Hes doing work on our house Thursday, but I won't be there.

 

I need some advice, not bashing that I had the affair, of what I should do to properly move on.

 

thank you.

Link to post
Share on other sites

I sounds like this is more for excitement. One pulling the other back of sorts.

 

Is there more to your A relationship?

 

I would not let yourself think by removing yourself from the situation will damage him. I think he played your feelings more than you think.

 

So if you are addicted, which can happen. You need to remove yourself and get over the attachment, as it is not healthy to replace what you are missing with something that is just a fix.

 

There is not weening, just say no and be done with it.

  • Like 2
Link to post
Share on other sites

Closure? No, you don't. Closure is a farce - it comes when you stop communicating with that person - that is closure!

 

You are married and have been pursuing your husbands friend.

 

Tell your husband your truth - he deserves to know.

  • Like 2
Link to post
Share on other sites

nikki...

 

I think closure comes from ourselves, not from the outside person. Sometimes there is just not going to be any way to know why another person did what they did, and no way to find out. I held on to hurt regarding a best friend for almost 20 years because our relationship ended and I never knew why. When my A ended, I could see the possibility of holding on to that hurt for years as well, that I would never know why he did or said certain things.

 

So I created my own closure, let those feelings go in both situations. Maybe I'm getting old, but I'm starting to see that there are some questions in life that I'm just never going to know the answers for. The above are two of them...and that is okay.

 

Good luck,

B

  • Like 5
Link to post
Share on other sites
  • Author
I sounds like this is more for excitement. One pulling the other back of sorts.

 

Is there more to your A relationship?

 

I would not let yourself think by removing yourself from the situation will damage him. I think he played your feelings more than you think.

 

So if you are addicted, which can happen. You need to remove yourself and get over the attachment, as it is not healthy to replace what you are missing with something that is just a fix.

 

There is not weening, just say no and be done with it.

 

I totally agree that this was defiantly an addiction! I think part of me doesnt want to delete, because i'm hoping to hear from him again. because i want that fix/high.

Link to post
Share on other sites

I felt that in how things are with my SM. Though we found unconditional love first. Much later we became more physical in sharing our passions. I admit I enabled her passions that have been repressed for many years. Feeling them come alive is addicting in its self.

 

For you, you may find a way to build them passions back with your H.

 

Simple things like finding nice ways of showing your sexuality that tempts him.

 

Finding new knickers that you may have felt to naughty at one time. Though they are best used with a lacey nighty. Playing with body oils and lubes.
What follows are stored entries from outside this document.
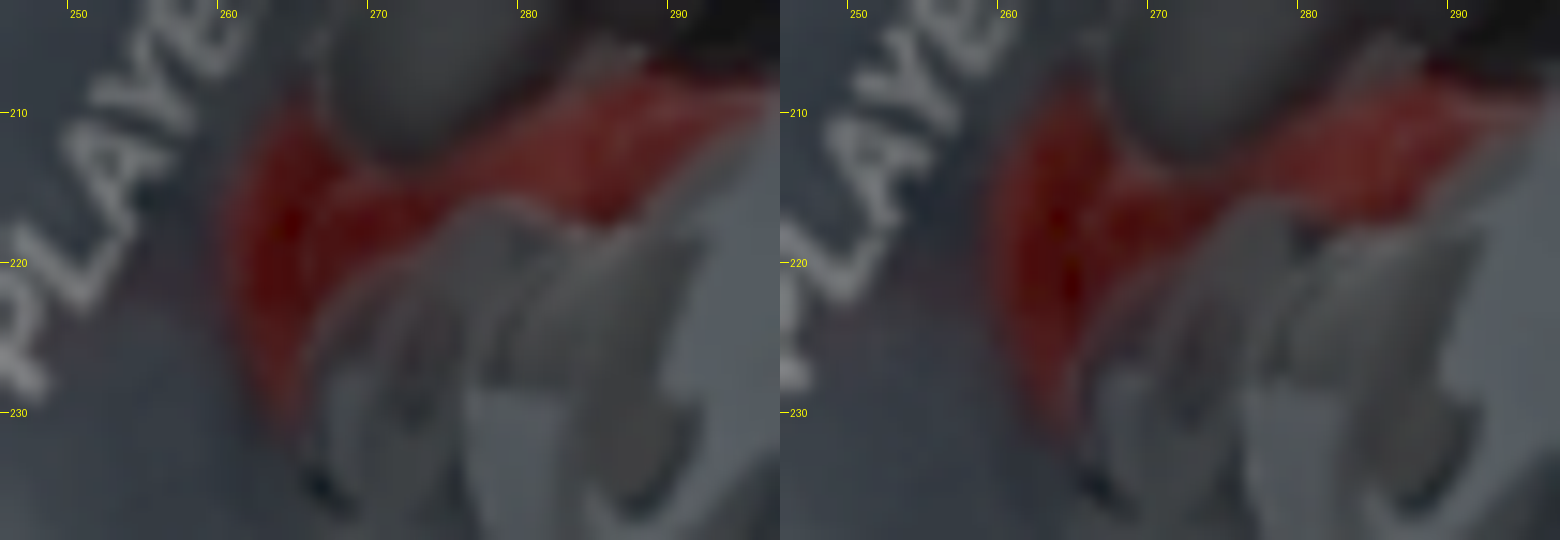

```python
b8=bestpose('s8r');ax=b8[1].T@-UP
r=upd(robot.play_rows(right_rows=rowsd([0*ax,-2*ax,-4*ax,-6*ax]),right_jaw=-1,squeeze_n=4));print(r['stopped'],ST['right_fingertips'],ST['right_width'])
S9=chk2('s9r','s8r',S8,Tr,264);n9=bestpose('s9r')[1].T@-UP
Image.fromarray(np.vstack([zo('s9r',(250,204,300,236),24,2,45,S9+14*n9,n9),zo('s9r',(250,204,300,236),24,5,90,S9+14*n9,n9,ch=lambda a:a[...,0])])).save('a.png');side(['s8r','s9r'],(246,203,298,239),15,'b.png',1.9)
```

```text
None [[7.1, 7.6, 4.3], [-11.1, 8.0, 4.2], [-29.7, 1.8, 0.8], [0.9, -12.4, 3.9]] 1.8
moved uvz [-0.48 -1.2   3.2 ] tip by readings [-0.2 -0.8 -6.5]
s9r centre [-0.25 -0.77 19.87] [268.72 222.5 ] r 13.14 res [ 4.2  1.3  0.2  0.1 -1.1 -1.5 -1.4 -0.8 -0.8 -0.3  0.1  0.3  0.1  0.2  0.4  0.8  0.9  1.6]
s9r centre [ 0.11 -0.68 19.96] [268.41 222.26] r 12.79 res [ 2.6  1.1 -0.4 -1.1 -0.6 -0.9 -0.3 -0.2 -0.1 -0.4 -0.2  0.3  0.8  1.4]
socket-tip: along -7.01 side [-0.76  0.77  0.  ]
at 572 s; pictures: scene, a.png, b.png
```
Then once you got his attention, sext him when he is not expecting. Or interrupt his show with a sext and keep on until he meets you where you are in waiting.

 

SOrry if I seem so into the thoughts... I tend to be that way, taking wee ideas out and sharing them. So you can see stuff like that is all apart of sexual desires. A woman has them, just it is a shame most don't get the hunt they deserve, let alone they want.

 

You can turn it around, and make your relationship the best it has ever been.

  • Like 1
Link to post
Share on other sites
  • Author
I felt that in how things are with my SM. Though we found unconditional love first. Much later we became more physical in sharing our passions. I admit I enabled her passions that have been repressed for many years. Feeling them come alive is addicting in its self.

 

For you, you may find a way to build them passions back with your H.

 

Simple things like finding nice ways of showing your sexuality that tempts him.

 

Finding new knickers that you may have felt to naughty at one time. Though they are best used with a lacey nighty. Playing with body oils and lubes. Then once you got his attention, sext him when he is not expecting. Or interrupt his show with a sext and keep on until he meets you where you are in waiting.

 

SOrry if I seem so into the thoughts... I tend to be that way, taking wee ideas out and sharing them. So you can see stuff like that is all apart of sexual desires. A woman has them, just it is a shame most don't get the hunt they deserve, let alone they want.

 

You can turn it around, and make your relationship the best it has ever been.

 

Thats exactly what my i guess now xAP and I lack from our marriage, was that physical touch and affection.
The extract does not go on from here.